Let's just look at jobs: Roughly 700,000 jobs have been created since QE2 started. According to TIS Group analysis, that adds up to $857,000 per job created! Ugh. Also, the Fed said it wanted to support housing, yet housing prices were at least 6% higher across the country when quantitative easing started a year ago. Since the start of QE2 last fall, housing prices are down 2.5%.
As for stocks, the S&P 500 is up 20% since the autumn of 2010, when the second round of quantitative easing began, and the wealth effect is important. Yet those gains are wiped out by the decline in the value of the dollar. So, really, QE2 has not achieved much, which is pretty sad.

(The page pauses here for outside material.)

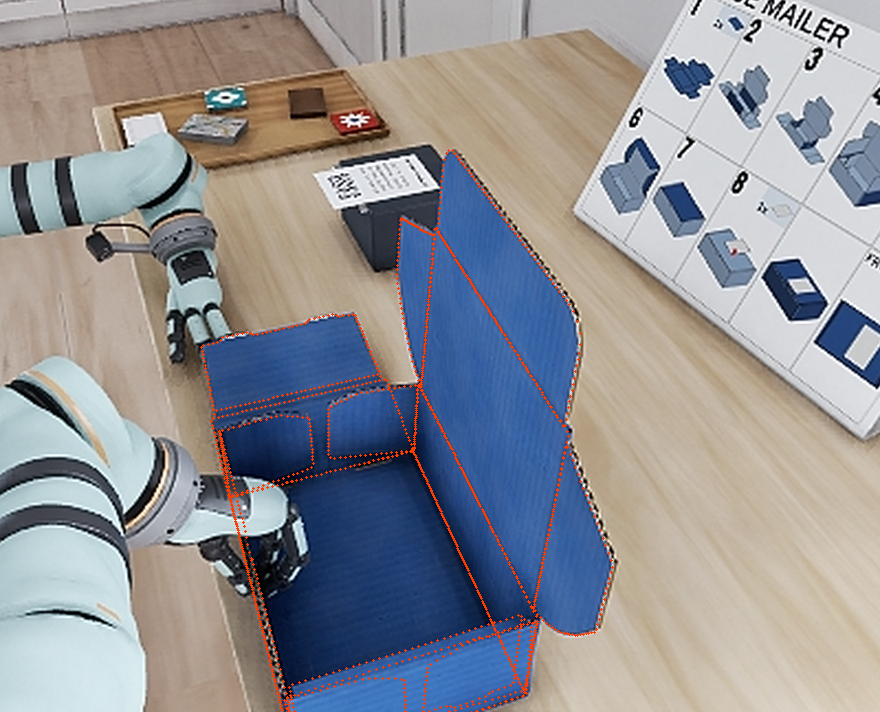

Yet there is a bright side. Just to be optimistic, which is in my nature, it is very possible that we have not yet seen the positive effects of QE2. One of the most intriguing economic cycle models that I follow -- the Economic Confidence Model developed by fugitive financier Martin Armstrong -- is actually calling for a low in confidence in the middle of this mid-month. After that, the model sees both the economy and confidence improving.
Considering that confidence is near a 40-year low, as shown yesterday, that is a pretty good bet. When you are at a 40-year low, the most likely next move is higher, not lower.